FCPA Training Doesn't Need To Be Boring
Legal information presented in dozens of slides is so old-school. FCPA training doesn't need to be this way. Make FCPA training memorable and effective by engaging learners through gaming and other active learning techniques.
For instance, the DOJ charged Odebrecht with conspiracy to violate the FCPA’s anti-bribery provisions, specifically under the dd-3 prong of the FCPA which contains the following jurisdictional element:
“while in the territory of the United States, corruptly … make[s] use of the mails or any means or instrumentality of interstate commerce or to do any other act in furtherance [of an improper payment scheme.]”
The DOJ’s criminal information alleges six overt acts with an explicit U.S. nexus.
Five of the overt acts allege that Odebrecht caused money to be transferred from New York accounts. However, it is an open question whether such acts meet dd-3’s prefatory language of “while in the territory” of the U.S. In this regard, recall in the Africa Sting case that the DOJ’s dd-3 anti-bribery charge (premised on a defendant sending a DHL package from the U.K. to the U.S.) was dismissed by a federal court judge because there was no conduct “while in the territory” of the U.S.

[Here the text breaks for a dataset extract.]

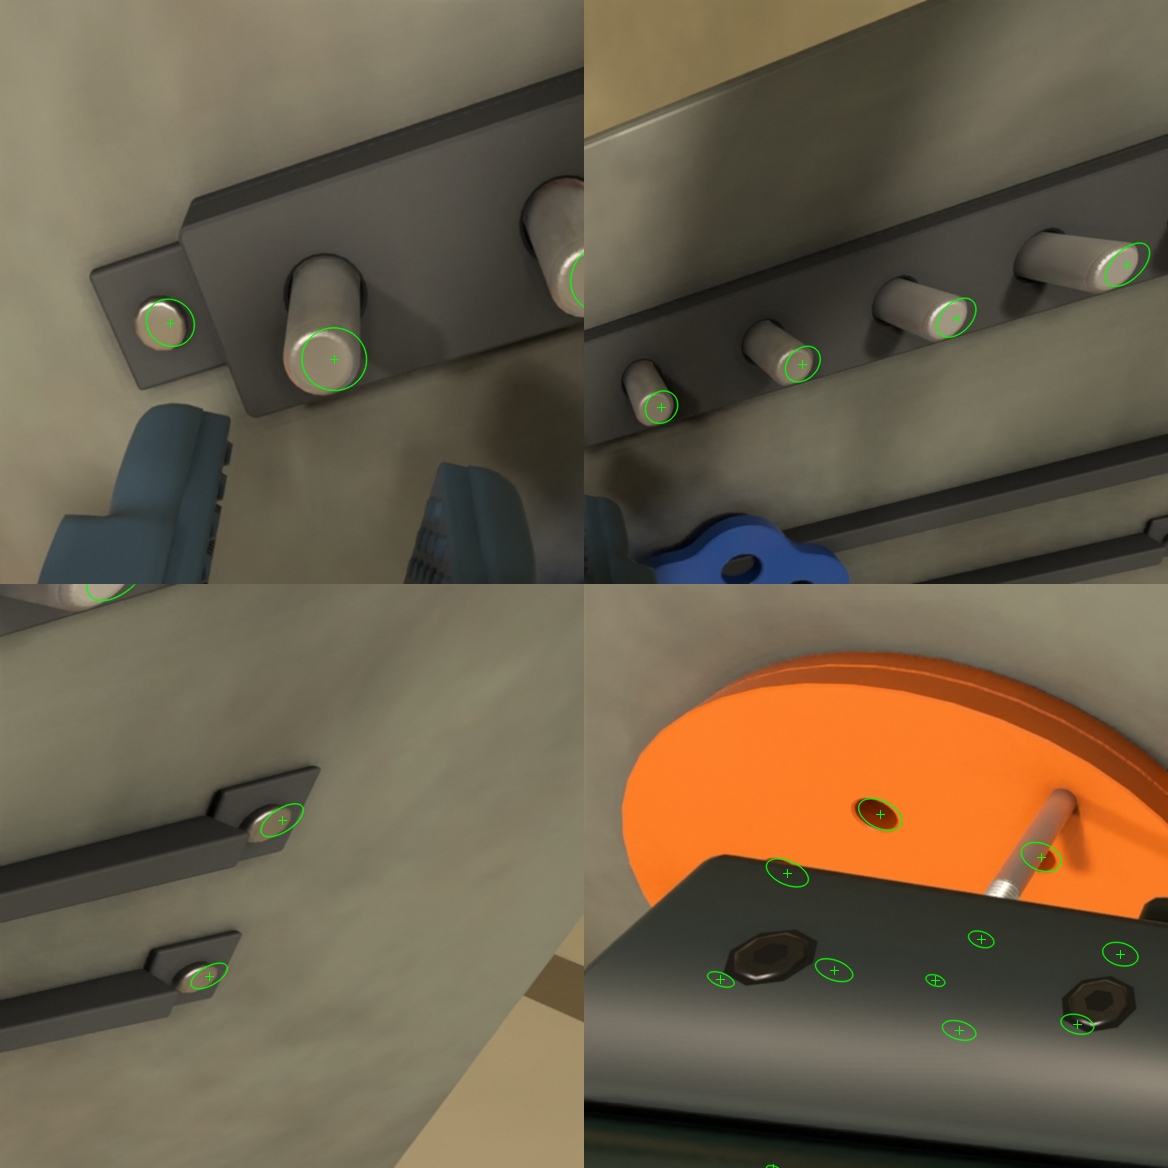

The only other overt act in the criminal information with an explicit U.S. nexus states that “Odebrecht Employee 4 [a citizen of Brazil] attended a meeting in Miami, Florida with the agent of a high-level government official in Antigua, and agreed to pay $4 million to the government official, if the government official refrained from providing banking records revealing illicit payments made by the Division of Structured Operations to international authorities.”

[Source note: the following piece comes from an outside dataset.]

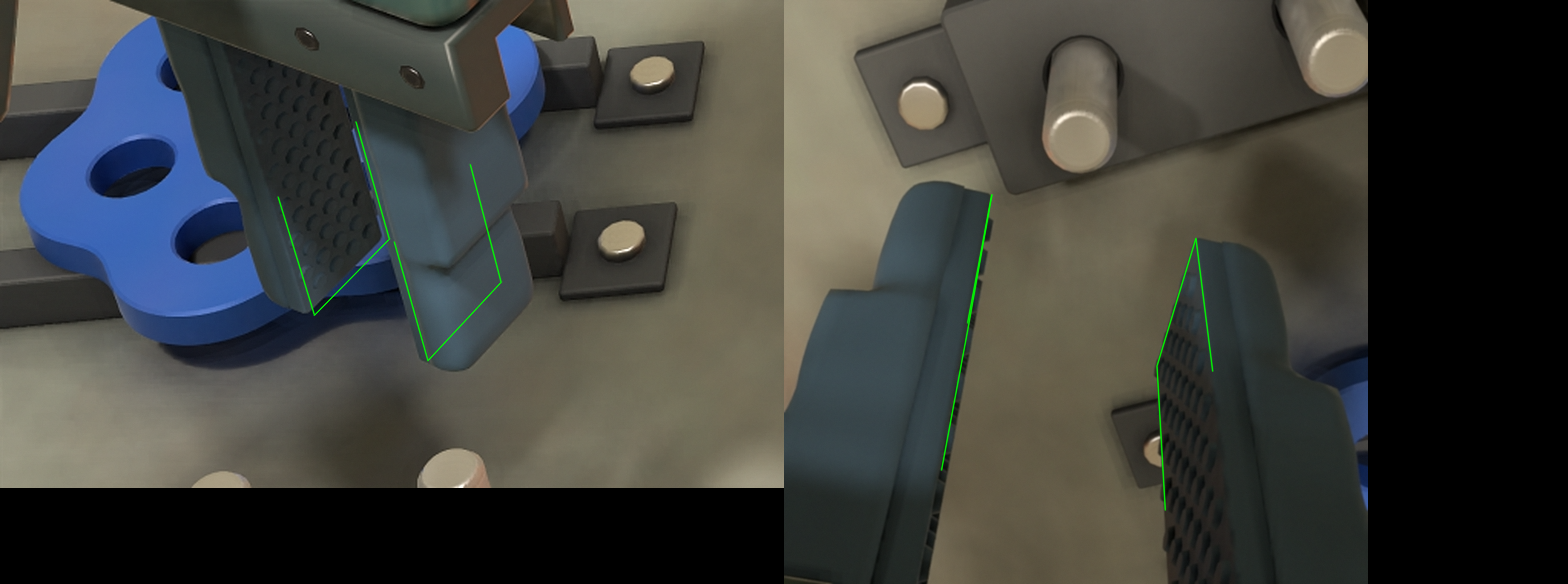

However, this overt act is presumably alleged in connection with the conspiracy to obstruct justice charge that Odebrecht was also charged with, not the FCPA charge.
The DOJ charged Braskem (an issuer in FCPA-speak) with conspiracy to violate the FCPA’s anti-bribery provisions, specifically under the dd-1 prong of the FCPA which contains a less demanding jurisdictional element compared to dd-3. The jurisdictional element of dd-1 as it relates to foreign issuers is:
” use of the mails or any means or instrumentality of interstate commerce corruptly in furtherance [of an improper payment scheme]”
Unlike the DOJ’s action against Odebrecht which also contained allegations about eleven other countries, the DOJ’s action against Braskem was uniquely focused on conduct in Brazil including alleged payments to political parties, individual candidates and other government officials at the local, regional and national level in connection with political acts including seeking legislation that would advantage the company.
For instance, on several occasions the DOJ alleged that Braskem made contributions to political campaigns followed with the following type of allegation:
“Although the request was framed as a contribution to Brazilian Official’s campaign, Braskem employee knew that the funds were not going to be used for the campaign, [but] rather Braskem employee understood that they would be distributed after the next election for the personal benefit of various politicians.”
On the issue of political donations, it is perhaps useful to remind ourselves that many corporate donations, either direct or indirect, to political parties, political parties, or political action committees are viewed by some as a form of bribery. For several examples, see the article “The Uncomfortable Truths and Double Standards of Bribery Enforcement.”
Yesterday’s post highlighted various policy issues inherent in the U.S. bringing an enforcement action against a Brazilian company for its interactions with its own domestic officials, and the political contribution as a bribe aspect of the Braskem enforcement action certainly raises policy issues as well. The equivalent would be Brazil bringing an enforcement action against a U.S. company for its allegedly problematic contributions to U.S. political actors premised on the notion that the U.S. company may list certain of its securities on a Brazil exchange.